Деловые разговоры с китайцами никогда не следовало вести за едой. Еда сама по себе считается у китайцев делом, и делом очень важным. Еда – главная радость китайцев. Китайцы живут для того, чтобы есть. После еды китаец, посидев 5–10 минут, уйдёт. Таким было требование этикета. Вот эти десять минут лучше всего было употребить на то, чтобы договориться о времени новой встречи, на сей раз уже для деловой беседы. Во время беседы необходимо было подавать чай, лучше китайский без сахара.
Следовало также помнить, что если китаец во время разговора откидывался на спинку стула или занимал весь стул (как правило, китайцы при деловых разговорах сидели на кончике стула; чем меньше занимал площадь сидения стула, значит, собеседник пользовался бóльшим уважением), это означало, что всякие дальнейшие разговоры с этим китайцем следовало прекратить, ибо подобный жест означал полное неуважение к собеседнику и даже презрение.
Всё сказанное разведчику необходимо было знать и учитывать в отношениях с китайцами как до вербовки, так и в процессе работы с ними, если они дали согласие на сотрудничество. В ходе работы с завербованными уже агентами нужно было следить за тем, чтобы не потерять своего авторитета в их глазах, а потерять его было очень легко.
Так, даже быстрое и аккуратное выполнение самых законных требований агентов неизбежно влекло за собой то, что агент начинал оценивать себя слишком высоко.
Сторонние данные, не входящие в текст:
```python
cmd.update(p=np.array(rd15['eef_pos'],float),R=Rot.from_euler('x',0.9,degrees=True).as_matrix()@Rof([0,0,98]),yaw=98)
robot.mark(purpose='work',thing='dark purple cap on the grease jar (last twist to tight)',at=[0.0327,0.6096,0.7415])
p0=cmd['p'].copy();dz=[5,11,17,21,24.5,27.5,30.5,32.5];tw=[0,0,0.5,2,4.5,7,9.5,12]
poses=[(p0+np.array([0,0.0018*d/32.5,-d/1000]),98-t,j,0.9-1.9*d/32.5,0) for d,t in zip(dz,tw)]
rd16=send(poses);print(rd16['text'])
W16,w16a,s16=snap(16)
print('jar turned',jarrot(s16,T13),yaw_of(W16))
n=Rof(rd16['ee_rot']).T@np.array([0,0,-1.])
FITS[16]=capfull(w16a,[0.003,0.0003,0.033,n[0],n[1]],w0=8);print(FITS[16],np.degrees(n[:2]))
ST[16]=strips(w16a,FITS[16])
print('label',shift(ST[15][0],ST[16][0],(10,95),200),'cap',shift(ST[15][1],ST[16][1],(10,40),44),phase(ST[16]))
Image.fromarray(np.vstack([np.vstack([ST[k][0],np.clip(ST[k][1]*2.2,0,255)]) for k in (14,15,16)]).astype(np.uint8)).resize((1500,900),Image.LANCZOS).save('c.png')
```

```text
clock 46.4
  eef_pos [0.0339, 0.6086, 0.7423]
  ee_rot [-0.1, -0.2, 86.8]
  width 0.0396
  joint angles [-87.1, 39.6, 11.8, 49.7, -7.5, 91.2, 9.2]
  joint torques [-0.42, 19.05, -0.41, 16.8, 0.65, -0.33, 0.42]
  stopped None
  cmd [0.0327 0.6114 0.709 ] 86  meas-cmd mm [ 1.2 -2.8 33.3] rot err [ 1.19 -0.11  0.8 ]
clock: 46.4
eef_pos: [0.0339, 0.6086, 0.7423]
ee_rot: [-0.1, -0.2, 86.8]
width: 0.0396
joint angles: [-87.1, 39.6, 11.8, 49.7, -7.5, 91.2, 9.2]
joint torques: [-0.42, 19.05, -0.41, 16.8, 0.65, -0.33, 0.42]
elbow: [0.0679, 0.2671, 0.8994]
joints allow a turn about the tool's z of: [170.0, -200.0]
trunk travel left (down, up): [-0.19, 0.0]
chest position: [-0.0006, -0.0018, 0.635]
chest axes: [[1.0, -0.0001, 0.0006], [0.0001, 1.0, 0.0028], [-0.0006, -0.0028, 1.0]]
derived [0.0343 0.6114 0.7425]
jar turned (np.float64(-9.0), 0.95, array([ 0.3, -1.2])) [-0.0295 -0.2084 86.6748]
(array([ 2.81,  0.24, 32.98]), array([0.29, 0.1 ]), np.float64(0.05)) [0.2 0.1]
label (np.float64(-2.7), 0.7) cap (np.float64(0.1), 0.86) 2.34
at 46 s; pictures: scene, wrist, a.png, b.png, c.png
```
И, как следствие, это приводило к переоценке агентом собственной личности; он начинал засыпать своего руководителя самыми нелепыми требованиями, и, когда они не выполнялись, агент-китаец начинал критиковать своего руководителя, что означало сильную угрозу его авторитету.
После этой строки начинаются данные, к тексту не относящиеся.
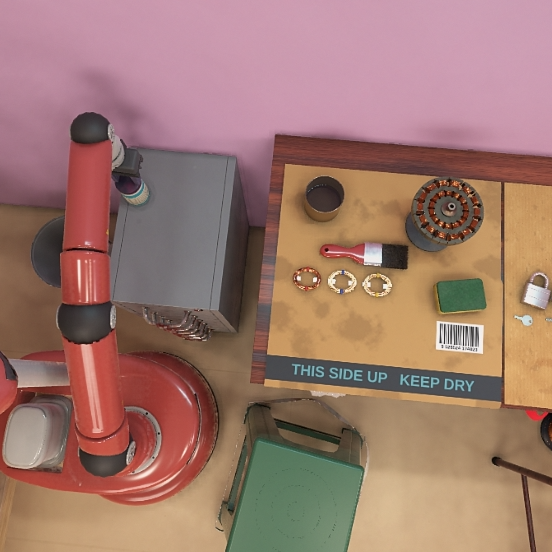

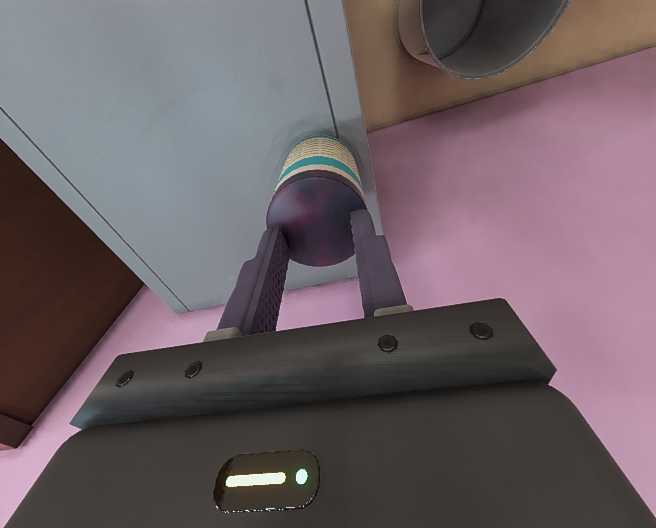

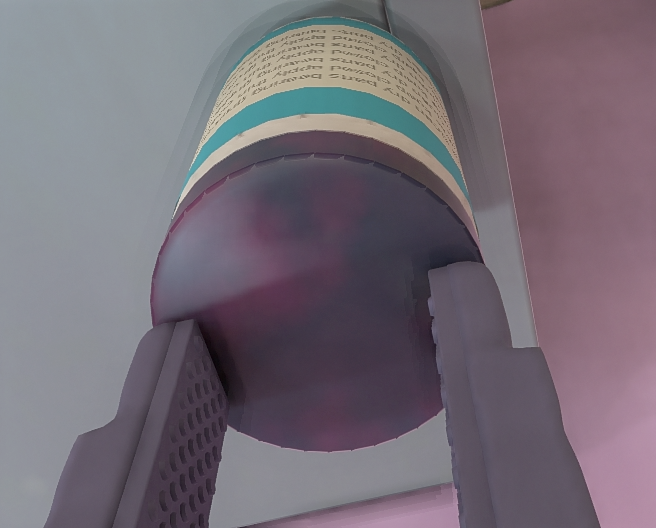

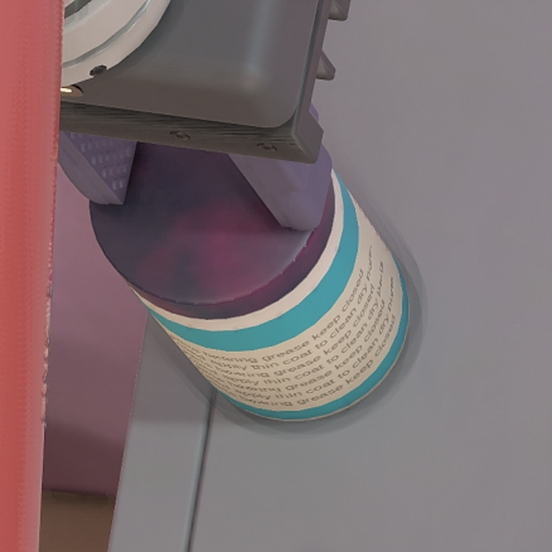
В состав агентурной сети пекинской резидентуры в 1926 г. был включён незадолго до этого завербованный агент, который только начинал работать. Его умышленно держали в отношении оплаты в «чёрном» теле, во-первых, потому что он только начал работать самостоятельно, а также и потому, что китайцам никогда нельзя было выплачивать деньги слишком аккуратно и ни в коем случае не выплачивать деньги авансом, а всегда только за выполненное задание. Случилось так, что с этим агентом в отсутствие его непосредственного руководителя перед отправкой его на задание инструктаж проводил один очень опытный разведчик, но совершенно не знавший психологию китайцев. Когда зашла речь о деньгах, то агенту было обещано, что впредь он будет получать деньги всегда аккуратно. Более того, ему было объяснено, что несвоевременная присылка денег вредна для работы, и было высказано удивление, почему до сего времени задерживалась выплата денег. Агент уехал на работу. На несчастье случилось так, что после этой беседы никак нельзя было выслать этому агенту денег вовремя. Не получив сразу денег, агент прислал письмо с резкой критикой не только задержки денег, но и постановки работы и даже самой работы.